Alors, on parle de Fernand Mondego, hein? Ah, Fernand! Quel personnage!
Imagine-toi: un mec beau, fort… et sacrément lâche. On est d'accord, il est pas le héros, loin de là.
Fernand, le Judas Provençal
Disons-le franchement: c'est un traître. Un salaud magnifique, si tu veux. Il vend son ami, Edmond Dantès, pour une promotion et pour ravir la belle Mercédès.
C'est un peu le résumé? Jalousie, ambition, et un soupçon de lâcheté. Le cocktail parfait pour une catastrophe!
On peut pas nier, son ascension sociale est impressionnante. De simple pêcheur à Comte, chapeau! Mais à quel prix? Hein?

Le Comte et le Cocu
Le truc drôle, c’est qu’il devient hyper riche. Super classe. Mais est-ce qu'il est heureux? Absolument pas! Mercédès le regarde plus ou moins comme un meuble.
Et le pire? Son fils, Albert, adore le Comte de Monte Cristo. L'ironie est à son comble, non?
Imagine: le Comte, alias Edmond Dantès, se pointe chez Fernand.

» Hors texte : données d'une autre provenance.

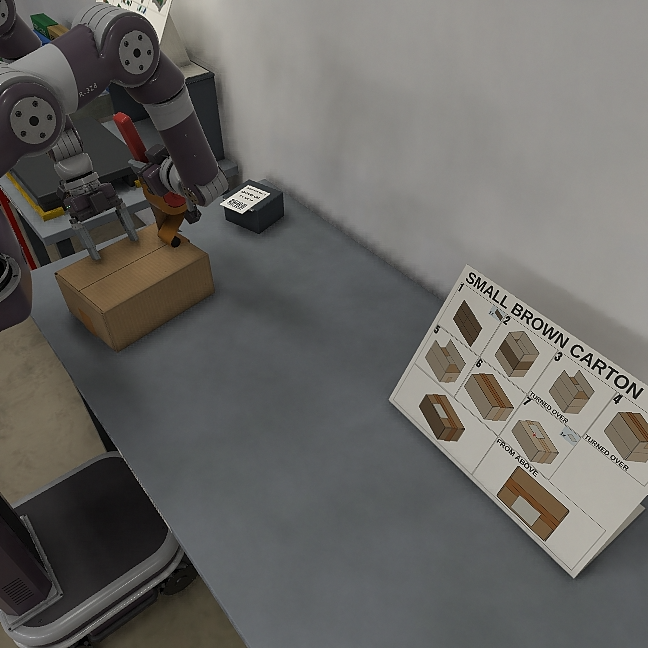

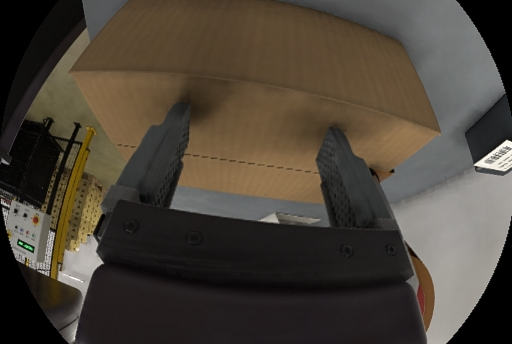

Genre, « Salut, c'est moi, ton cauchemar devenu réalité! »

Fernand est anéanti. Humilié publiquement. Sa vie s'écroule comme un château de cartes. C'est jouissif, non?
Un Destin Tragique... Mérité?
Alors oui, c'est triste de finir comme ça. Démasqué, ruiné, rejeté. Mais faut avouer, il l'a cherché!

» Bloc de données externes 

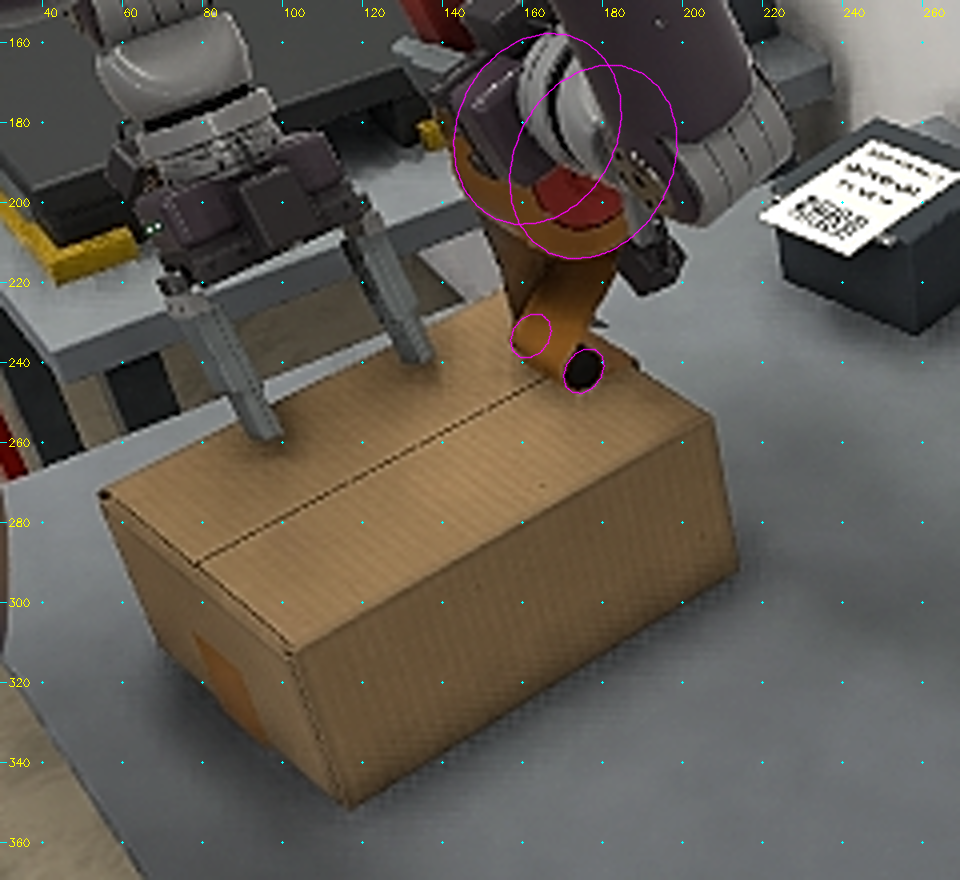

Le suicide de Fernand? Un peu théâtral, non? Typique du mec qui a toujours pris les solutions de facilité. Au moins, il a fini par prendre ses responsabilités... à sa manière.
Ce que je trouve fascinant, c'est sa complexité. Il est pas juste un méchant cartoon. Il a des faiblesses, des motivations... même si elles sont pourries.
Fernand est une preuve que l'ambition démesurée et la trahison ne mènent à rien de bon. Une belle leçon, emballée dans un roman d'aventure épique.

Alors, la prochaine fois que tu te plains de ta vie, pense à Fernand Mondego. Ça te remontera le moral!
Et puis, avoue, c'est quand même plus fun de parler de méchants charismatiques que de héros ennuyeux, non?
Au plaisir de débattre sur les méfaits de ce sombre personnage!